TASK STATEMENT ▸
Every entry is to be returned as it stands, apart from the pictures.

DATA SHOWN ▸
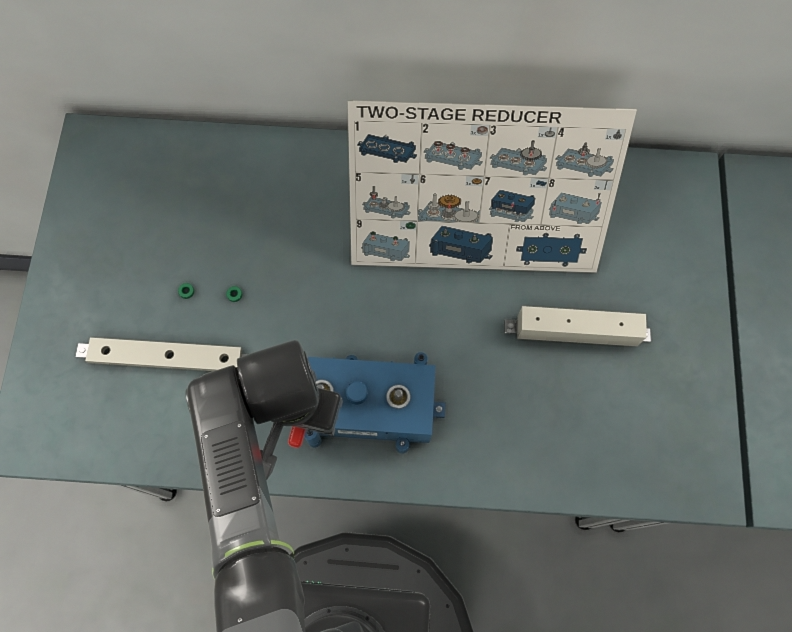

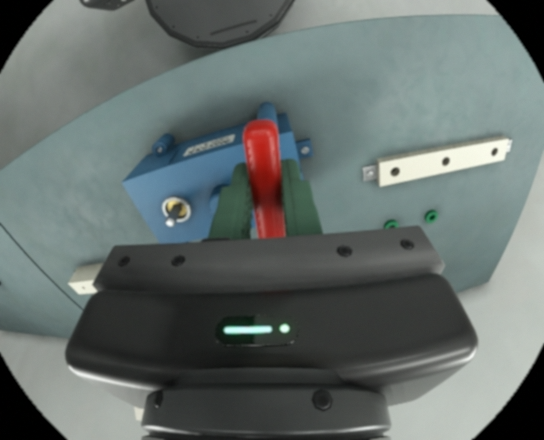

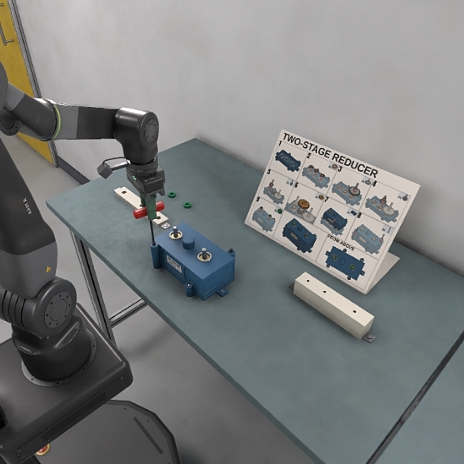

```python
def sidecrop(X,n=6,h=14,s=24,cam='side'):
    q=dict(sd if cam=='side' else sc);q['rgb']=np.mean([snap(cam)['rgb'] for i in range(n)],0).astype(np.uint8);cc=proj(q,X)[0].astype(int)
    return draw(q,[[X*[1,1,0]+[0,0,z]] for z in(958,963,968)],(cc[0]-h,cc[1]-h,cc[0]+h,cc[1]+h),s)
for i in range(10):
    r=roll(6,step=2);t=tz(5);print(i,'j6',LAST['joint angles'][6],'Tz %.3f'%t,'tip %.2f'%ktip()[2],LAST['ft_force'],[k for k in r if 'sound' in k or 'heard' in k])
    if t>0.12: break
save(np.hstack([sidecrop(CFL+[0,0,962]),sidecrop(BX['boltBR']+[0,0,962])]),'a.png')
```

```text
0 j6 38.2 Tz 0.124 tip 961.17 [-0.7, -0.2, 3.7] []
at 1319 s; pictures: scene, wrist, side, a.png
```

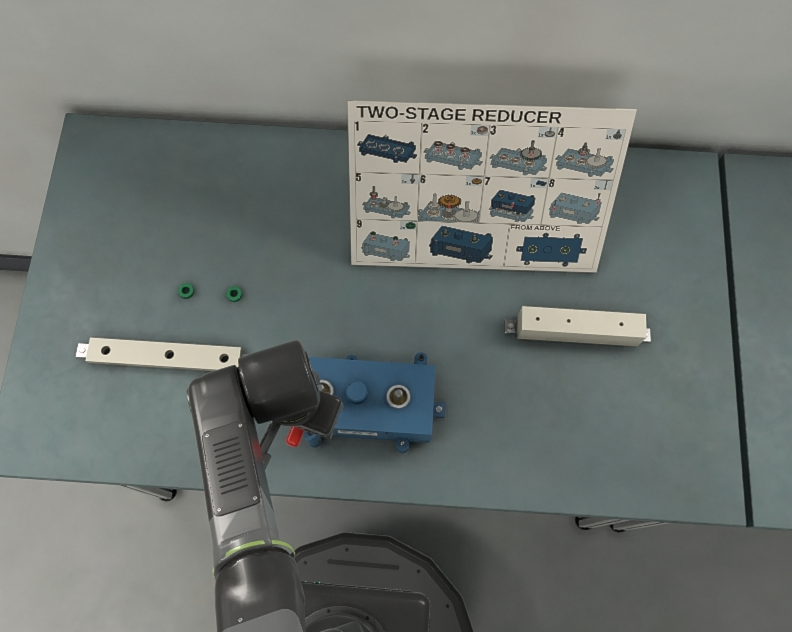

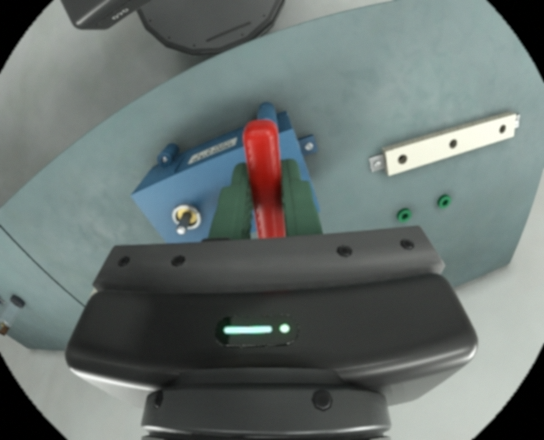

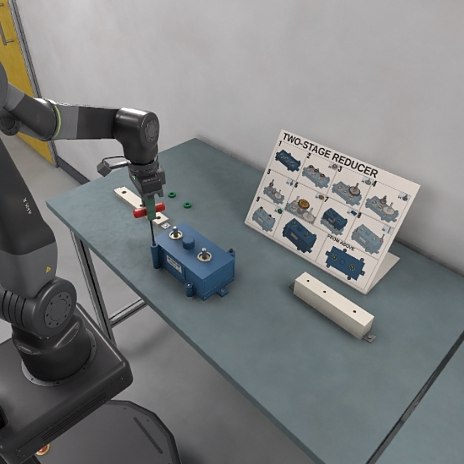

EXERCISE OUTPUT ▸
```python
def sidecrop(X,n=6,h=14,s=24,cam='side'):
    q=dict(sd if cam=='side' else sc);q['rgb']=np.mean([snap(cam)['rgb'] for i in range(n)],0).astype(np.uint8);cc=proj(q,X)[0].astype(int)
    return draw(q,[[X*[1,1,0]+[0,0,z]] for z in(958,963,968)],(cc[0]-h,cc[1]-h,cc[0]+h,cc[1]+h),s)
for i in range(10):
    r=roll(6,step=2);t=tz(5);print(i,'j6',LAST['joint angles'][6],'Tz %.3f'%t,'tip %.2f'%ktip()[2],LAST['ft_force'],[k for k in r if 'sound' in k or 'heard' in k])
    if t>0.12: break
save(np.hstack([sidecrop(CFL+[0,0,962]),sidecrop(BX['boltBR']+[0,0,962])]),'a.png')
```

```text
0 j6 38.2 Tz 0.124 tip 961.17 [-0.7, -0.2, 3.7] []
at 1319 s; pictures: scene, wrist, side, a.png
```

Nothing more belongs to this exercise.